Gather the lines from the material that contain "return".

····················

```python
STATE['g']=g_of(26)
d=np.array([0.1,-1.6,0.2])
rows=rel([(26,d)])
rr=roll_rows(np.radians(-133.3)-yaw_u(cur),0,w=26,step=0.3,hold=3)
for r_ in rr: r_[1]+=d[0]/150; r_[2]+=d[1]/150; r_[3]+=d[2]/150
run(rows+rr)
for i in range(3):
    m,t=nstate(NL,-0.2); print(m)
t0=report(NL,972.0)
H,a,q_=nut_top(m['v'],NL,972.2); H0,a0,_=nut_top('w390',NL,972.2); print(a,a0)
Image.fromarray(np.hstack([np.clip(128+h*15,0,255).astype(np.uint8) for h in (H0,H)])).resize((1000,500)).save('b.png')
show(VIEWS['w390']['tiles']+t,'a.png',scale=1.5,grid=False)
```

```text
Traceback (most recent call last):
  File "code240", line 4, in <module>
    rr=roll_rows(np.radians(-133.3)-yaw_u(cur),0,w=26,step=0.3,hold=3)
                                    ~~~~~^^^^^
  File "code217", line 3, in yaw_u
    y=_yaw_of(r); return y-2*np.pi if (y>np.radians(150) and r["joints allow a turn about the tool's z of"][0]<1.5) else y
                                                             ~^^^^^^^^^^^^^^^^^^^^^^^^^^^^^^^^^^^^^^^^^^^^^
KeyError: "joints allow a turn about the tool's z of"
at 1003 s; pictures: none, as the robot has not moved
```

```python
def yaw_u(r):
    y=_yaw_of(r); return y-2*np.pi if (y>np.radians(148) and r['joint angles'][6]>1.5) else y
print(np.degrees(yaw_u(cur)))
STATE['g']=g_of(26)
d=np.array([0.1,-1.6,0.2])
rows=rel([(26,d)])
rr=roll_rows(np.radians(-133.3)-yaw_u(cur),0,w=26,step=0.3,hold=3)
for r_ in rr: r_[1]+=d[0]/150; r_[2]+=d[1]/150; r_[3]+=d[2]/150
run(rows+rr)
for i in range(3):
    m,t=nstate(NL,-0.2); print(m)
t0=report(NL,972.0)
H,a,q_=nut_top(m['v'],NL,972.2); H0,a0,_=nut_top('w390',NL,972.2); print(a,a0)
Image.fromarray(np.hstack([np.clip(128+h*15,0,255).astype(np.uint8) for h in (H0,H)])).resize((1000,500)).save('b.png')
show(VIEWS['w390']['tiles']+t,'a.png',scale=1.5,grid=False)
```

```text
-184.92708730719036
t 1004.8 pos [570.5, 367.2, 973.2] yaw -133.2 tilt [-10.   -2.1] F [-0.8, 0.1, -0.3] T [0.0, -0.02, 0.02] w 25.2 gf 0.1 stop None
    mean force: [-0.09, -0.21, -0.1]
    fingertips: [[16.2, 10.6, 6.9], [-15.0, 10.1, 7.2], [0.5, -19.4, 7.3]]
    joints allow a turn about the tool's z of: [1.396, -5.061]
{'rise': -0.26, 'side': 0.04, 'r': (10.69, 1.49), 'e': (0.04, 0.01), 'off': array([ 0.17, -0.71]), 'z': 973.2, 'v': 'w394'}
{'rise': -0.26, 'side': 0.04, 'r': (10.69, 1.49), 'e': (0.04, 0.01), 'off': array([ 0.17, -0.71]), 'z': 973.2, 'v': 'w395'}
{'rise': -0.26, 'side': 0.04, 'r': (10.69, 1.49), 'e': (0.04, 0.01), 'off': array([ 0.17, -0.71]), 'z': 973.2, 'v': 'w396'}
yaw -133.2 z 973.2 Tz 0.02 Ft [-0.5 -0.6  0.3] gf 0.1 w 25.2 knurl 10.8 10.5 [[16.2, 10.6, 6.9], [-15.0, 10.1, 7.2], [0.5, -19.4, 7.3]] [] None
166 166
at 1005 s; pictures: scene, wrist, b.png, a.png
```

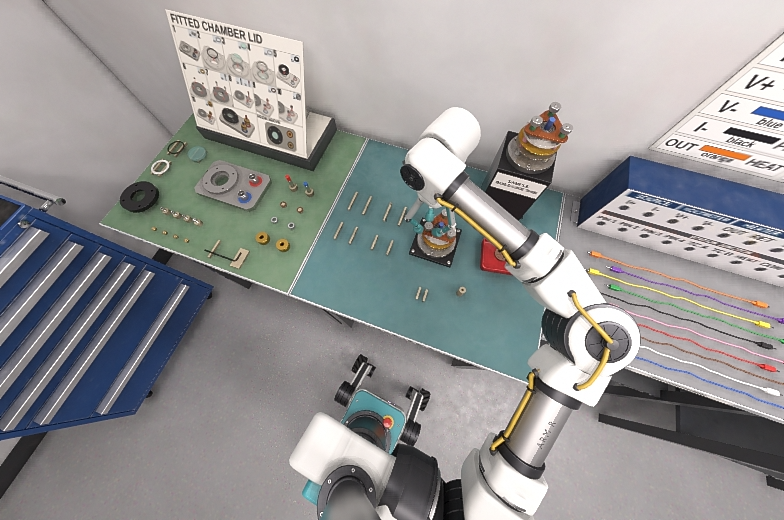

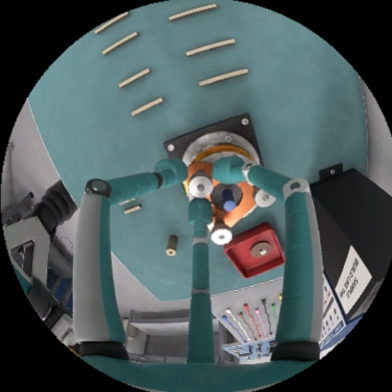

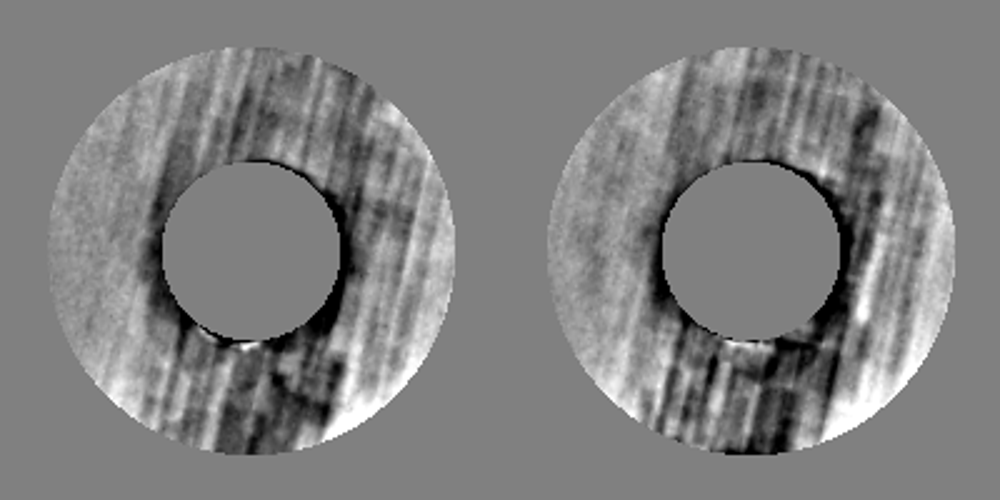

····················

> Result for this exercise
    y=_yaw_of(r); return y-2*np.pi if (y>np.radians(150) and r["joints allow a turn about the tool's z of"][0]<1.5) else y
    y=_yaw_of(r); return y-2*np.pi if (y>np.radians(148) and r['joint angles'][6]>1.5) else y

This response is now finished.